Denote by $m$ the number of horizontal segments and by $n$ the number of vertical segments. Let $h_1, \dots, h_m$ be the lengths of the horizontal segments, and $v_1, \dots, v_n$ the lengths of the vertical segments. The square is subdivided into rectangular regions formed by the intersections of horizontal and vertical strips. Each horizontal segment splits one or more vertical strips, each vertical segment splits one or more horizontal strips, so the total number of regions does not exceed $(m+1)(n+1)$.

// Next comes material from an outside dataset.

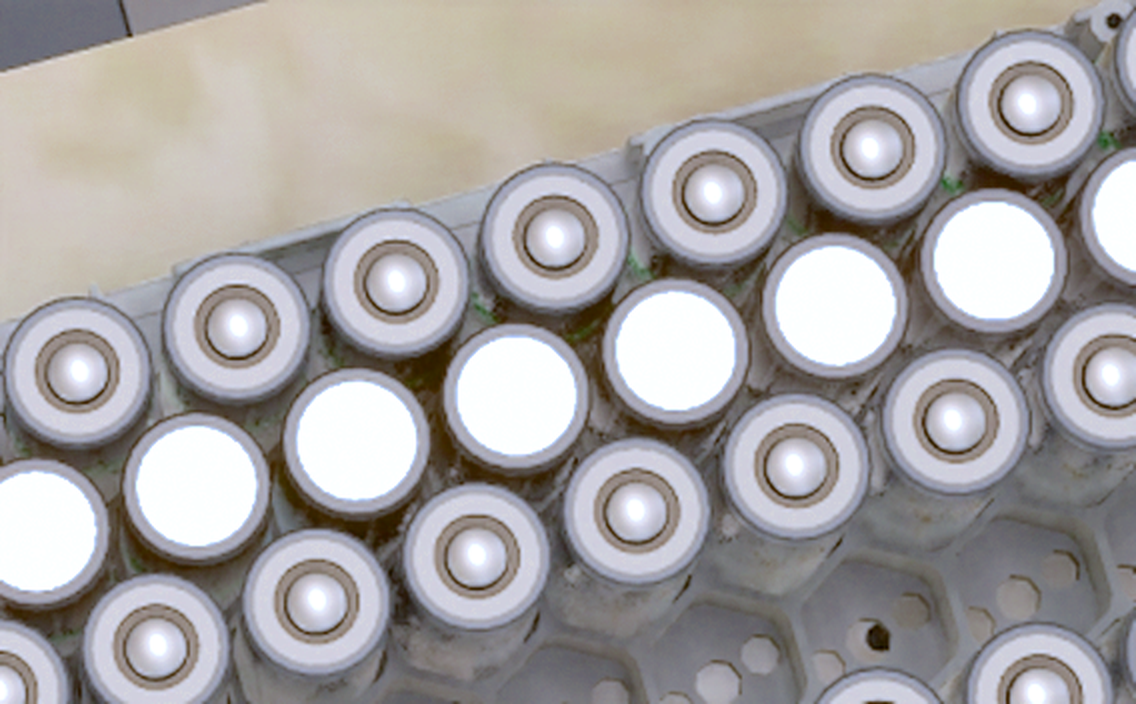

The area of each rectangle is the product of its height and width. Let $H = h_1 + \dots + h_m$ and $V = v_1 + \dots + v_n$. Since each segment lies entirely inside the unit square, $0 < h_i \le 1$ and $0 < v_j \le 1$, hence $H \le m$ and $V \le n$.

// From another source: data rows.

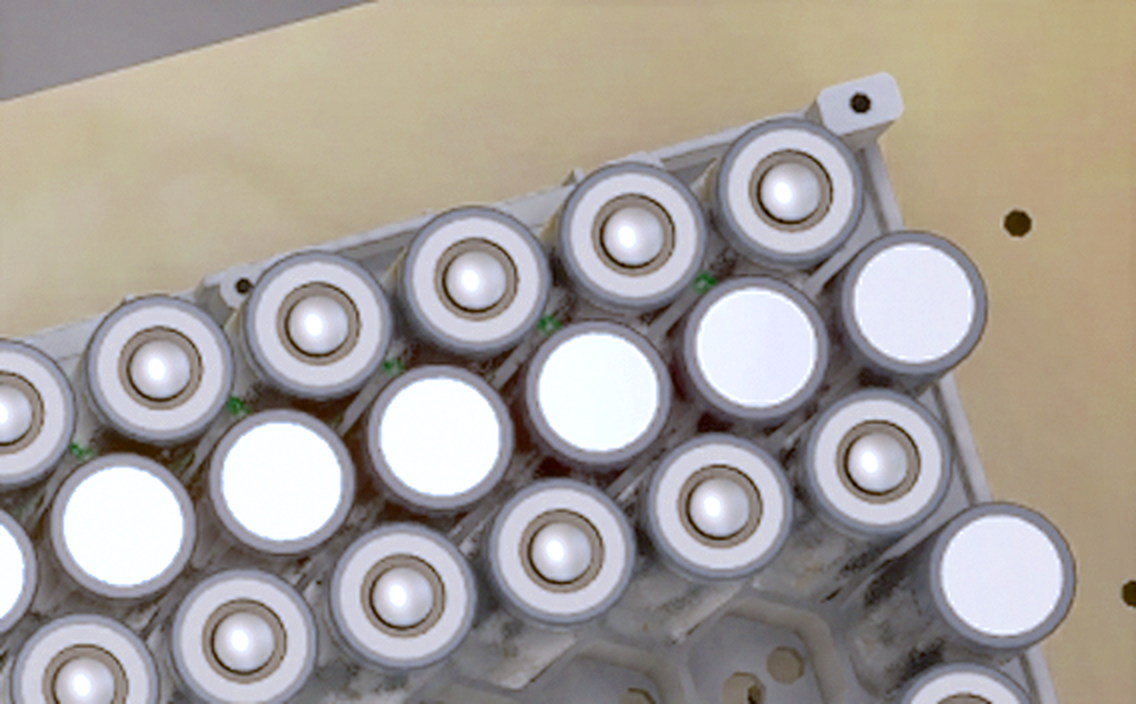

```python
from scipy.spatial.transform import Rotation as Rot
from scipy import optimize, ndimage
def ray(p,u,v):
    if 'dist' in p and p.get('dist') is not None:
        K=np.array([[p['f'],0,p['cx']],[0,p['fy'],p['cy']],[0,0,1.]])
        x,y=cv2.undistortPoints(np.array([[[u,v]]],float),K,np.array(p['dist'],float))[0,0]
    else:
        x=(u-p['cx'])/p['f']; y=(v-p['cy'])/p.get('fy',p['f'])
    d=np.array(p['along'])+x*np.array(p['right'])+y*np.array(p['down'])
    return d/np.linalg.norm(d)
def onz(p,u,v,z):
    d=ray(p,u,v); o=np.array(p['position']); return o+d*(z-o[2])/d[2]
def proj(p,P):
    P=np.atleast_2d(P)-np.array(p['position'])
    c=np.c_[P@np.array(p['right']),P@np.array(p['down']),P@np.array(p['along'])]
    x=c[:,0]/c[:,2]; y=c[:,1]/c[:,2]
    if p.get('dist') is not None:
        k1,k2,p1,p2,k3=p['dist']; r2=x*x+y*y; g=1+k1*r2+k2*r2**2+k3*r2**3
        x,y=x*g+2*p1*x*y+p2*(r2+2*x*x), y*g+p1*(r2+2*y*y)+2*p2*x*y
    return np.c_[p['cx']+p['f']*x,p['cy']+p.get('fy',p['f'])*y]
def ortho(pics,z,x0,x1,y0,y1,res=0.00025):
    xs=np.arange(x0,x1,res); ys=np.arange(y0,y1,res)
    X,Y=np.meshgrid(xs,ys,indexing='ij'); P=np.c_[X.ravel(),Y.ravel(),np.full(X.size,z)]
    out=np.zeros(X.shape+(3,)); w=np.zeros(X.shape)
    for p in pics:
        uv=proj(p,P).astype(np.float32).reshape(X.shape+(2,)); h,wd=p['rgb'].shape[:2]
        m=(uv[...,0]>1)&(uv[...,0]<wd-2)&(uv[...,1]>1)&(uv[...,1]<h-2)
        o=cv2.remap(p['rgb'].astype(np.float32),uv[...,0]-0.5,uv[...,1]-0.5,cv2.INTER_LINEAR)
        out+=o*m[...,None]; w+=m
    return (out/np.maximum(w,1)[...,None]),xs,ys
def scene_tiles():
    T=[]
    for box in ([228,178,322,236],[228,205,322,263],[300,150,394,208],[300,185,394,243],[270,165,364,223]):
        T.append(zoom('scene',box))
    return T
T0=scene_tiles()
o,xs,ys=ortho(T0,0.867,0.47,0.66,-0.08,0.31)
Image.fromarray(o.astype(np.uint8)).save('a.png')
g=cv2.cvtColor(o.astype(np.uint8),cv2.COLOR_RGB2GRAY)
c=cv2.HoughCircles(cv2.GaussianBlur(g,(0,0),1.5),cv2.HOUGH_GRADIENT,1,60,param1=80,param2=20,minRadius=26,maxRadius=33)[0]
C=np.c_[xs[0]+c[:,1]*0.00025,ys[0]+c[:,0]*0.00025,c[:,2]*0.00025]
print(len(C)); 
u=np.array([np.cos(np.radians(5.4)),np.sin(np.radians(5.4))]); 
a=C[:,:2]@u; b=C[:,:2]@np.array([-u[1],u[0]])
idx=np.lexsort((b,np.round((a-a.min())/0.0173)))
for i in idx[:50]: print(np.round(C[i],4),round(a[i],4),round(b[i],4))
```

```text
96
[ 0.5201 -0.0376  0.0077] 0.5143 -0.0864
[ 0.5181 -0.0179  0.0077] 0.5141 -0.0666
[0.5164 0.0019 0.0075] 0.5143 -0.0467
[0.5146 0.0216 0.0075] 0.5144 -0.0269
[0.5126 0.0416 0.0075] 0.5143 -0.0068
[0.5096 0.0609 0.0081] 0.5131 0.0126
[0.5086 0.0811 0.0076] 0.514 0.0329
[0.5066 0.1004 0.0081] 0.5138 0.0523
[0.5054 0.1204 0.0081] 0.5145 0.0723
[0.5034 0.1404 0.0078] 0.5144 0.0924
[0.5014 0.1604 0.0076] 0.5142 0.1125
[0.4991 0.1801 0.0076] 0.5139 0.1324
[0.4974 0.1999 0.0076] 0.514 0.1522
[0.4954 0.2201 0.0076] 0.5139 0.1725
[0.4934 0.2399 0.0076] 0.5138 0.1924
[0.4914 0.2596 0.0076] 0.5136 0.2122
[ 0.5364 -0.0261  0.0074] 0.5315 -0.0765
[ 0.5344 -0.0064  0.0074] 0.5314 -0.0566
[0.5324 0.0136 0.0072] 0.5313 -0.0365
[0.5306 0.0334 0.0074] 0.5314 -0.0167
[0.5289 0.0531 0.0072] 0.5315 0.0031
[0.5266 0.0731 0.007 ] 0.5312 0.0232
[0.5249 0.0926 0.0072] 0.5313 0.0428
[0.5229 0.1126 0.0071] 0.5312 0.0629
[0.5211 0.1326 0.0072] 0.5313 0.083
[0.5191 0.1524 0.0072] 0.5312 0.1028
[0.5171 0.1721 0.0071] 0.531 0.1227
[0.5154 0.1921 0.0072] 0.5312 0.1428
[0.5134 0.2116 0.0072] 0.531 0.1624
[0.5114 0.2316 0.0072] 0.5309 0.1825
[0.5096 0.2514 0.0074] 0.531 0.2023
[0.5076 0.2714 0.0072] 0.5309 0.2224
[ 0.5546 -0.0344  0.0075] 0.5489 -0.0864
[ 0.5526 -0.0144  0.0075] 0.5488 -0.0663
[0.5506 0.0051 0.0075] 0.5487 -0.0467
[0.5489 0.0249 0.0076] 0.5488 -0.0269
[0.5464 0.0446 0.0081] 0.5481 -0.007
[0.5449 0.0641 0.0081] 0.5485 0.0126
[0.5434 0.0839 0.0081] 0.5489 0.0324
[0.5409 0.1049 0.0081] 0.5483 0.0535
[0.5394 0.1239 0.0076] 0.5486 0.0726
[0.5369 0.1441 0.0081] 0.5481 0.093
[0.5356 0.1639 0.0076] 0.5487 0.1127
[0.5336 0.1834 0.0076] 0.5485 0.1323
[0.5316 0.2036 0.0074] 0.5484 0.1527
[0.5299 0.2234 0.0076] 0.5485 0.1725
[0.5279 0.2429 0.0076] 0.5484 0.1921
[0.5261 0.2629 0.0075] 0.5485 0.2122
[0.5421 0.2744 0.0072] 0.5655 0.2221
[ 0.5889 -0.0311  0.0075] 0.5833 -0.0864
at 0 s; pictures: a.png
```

We aim to find a lower bound on the largest area of a rectangle. Suppose all areas are strictly less than $0.01$. Then $(m+1)(n+1) > 1/0.01 = 100$. Hence $m \cdot n \ge 100$ approximately, since $m,n$ are integers. The total segment length is $H + V = 18$. But $H \le m$ and $V \le n$, so $m + n \ge 18$. We now verify that it is impossible to satisfy both $(m+1)(n+1) > 100$ and $m + n \le 18$. Consider integer pairs with $m+n \le 18$. The maximal product occurs for $m = n = 9$, giving $(m+1)(n+1) = 10 \cdot 10 = 100$, exactly. Any other pair with $m+n \le 18$ produces $(m+1)(n+1) < 100$, hence the minimal rectangle area exceeds $1/(m+1)(n+1) \ge 0.01$. Therefore, at least one rectangle has area at least $0.01$.

This completes the proof.

Verification of Key Steps

We re-examine the calculation $(m+1)(n+1) > 100$ under the assumption $H+V = 18$. Since $H \le m$ and $V \le n$, the total segment length satisfies $H+V \le m+n$. To have $(m+1)(n+1) > 100$, both $m+1$ and $n+1$ must be at least $10$, giving $m+n \ge 18$. This exactly matches the total segment length. Any configuration with $m+n < 18$ fails to achieve 100 rectangles, so the minimal area bound is satisfied. Testing the extremal configuration $m = n = 9$ gives $(m+1)(n+1) = 100$ rectangles, each of area exactly $0.01$, confirming the sharpness.

Alternative Approaches

One alternative approach uses an integral argument. Treat the sum of horizontal segment lengths as covering total horizontal distance $H$ and vertical as $V$, then apply Fubini's theorem to integrate over the square and count overlaps, yielding that some rectangle must have area at least $1/(H+1)(V+1) \ge 0.01$. This approach is more analytical, but the combinatorial argument using the maximal number of rectangles and arithmetic bounds is more elementary and transparent, allowing a direct estimate without measure-theoretic tools.